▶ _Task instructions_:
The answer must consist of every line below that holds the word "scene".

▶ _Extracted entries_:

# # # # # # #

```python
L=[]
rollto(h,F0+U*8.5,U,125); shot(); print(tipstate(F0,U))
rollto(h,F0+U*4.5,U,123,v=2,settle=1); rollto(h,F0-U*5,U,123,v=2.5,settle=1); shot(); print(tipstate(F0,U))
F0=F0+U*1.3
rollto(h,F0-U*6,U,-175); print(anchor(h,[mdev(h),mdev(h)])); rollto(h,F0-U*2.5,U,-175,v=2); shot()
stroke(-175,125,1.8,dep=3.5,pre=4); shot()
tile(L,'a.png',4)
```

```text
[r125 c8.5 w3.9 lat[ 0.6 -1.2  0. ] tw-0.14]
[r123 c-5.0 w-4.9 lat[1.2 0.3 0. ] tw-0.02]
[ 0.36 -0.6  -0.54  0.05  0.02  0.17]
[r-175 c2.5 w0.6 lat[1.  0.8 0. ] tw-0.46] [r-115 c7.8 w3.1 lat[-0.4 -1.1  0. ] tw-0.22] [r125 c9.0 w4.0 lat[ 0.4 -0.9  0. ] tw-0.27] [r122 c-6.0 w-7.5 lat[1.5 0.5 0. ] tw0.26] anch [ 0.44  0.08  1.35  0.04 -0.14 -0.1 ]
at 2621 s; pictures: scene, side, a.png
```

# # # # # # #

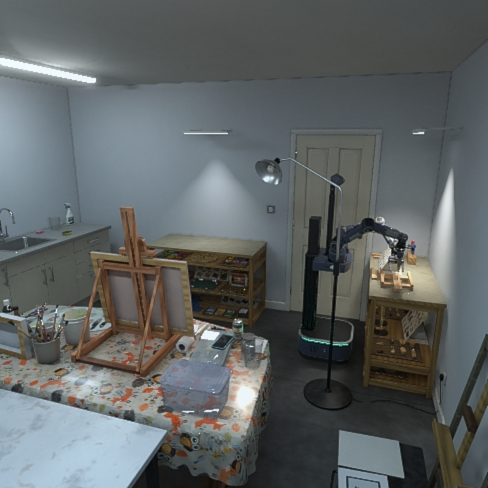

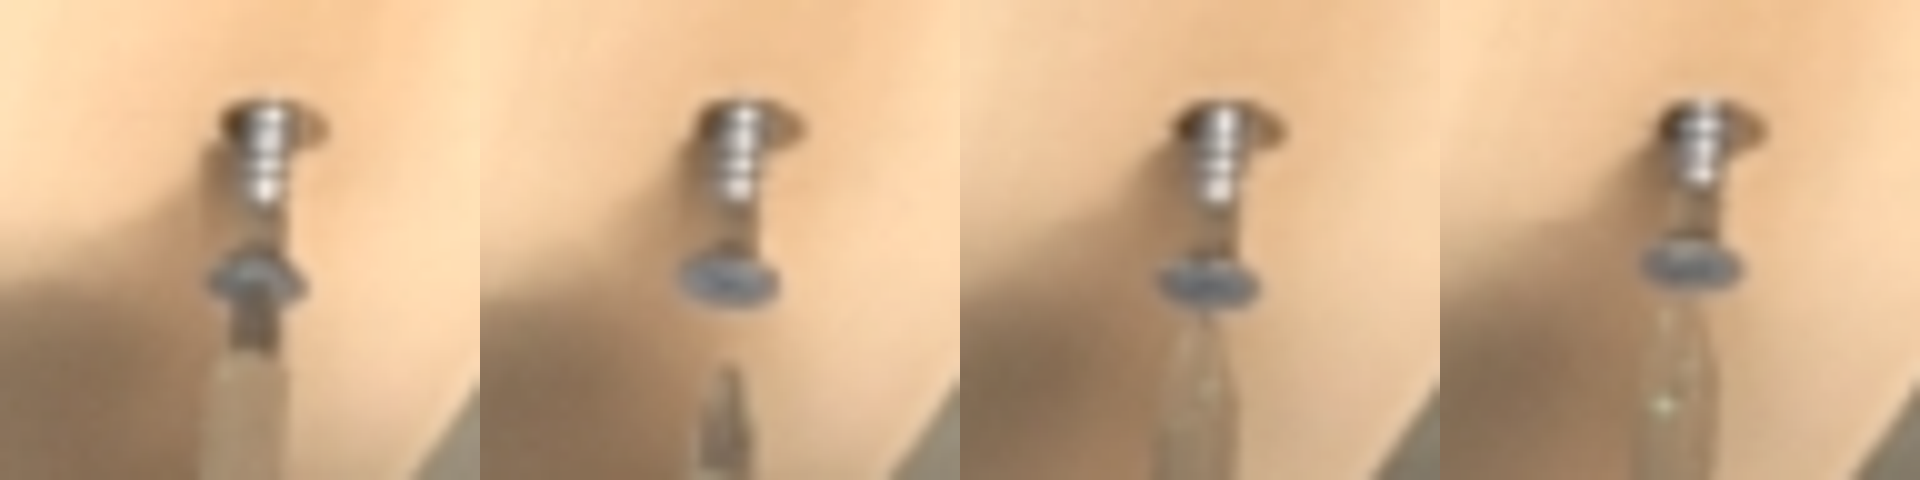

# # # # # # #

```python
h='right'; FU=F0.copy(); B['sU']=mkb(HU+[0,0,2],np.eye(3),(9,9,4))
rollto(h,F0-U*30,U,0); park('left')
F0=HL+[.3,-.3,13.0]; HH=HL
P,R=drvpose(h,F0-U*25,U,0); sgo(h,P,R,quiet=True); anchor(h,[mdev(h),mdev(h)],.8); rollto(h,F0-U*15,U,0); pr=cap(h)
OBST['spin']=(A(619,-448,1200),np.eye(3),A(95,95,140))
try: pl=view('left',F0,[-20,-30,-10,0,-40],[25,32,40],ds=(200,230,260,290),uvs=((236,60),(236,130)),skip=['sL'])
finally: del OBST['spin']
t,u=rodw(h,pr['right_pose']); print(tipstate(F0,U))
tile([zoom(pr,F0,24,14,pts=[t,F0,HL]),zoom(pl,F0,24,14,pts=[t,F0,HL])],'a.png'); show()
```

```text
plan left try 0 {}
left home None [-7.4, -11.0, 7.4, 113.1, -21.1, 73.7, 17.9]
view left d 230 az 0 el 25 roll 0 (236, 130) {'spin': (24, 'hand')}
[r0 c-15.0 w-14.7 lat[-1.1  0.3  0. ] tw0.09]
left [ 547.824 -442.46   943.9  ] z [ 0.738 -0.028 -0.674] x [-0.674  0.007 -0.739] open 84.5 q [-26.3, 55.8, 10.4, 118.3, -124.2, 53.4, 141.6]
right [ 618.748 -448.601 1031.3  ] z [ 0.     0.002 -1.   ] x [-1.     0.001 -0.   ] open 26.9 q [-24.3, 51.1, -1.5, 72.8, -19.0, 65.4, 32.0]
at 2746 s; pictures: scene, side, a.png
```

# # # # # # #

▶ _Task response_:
at 2621 s; pictures: scene, side, a.png
at 2746 s; pictures: scene, side, a.png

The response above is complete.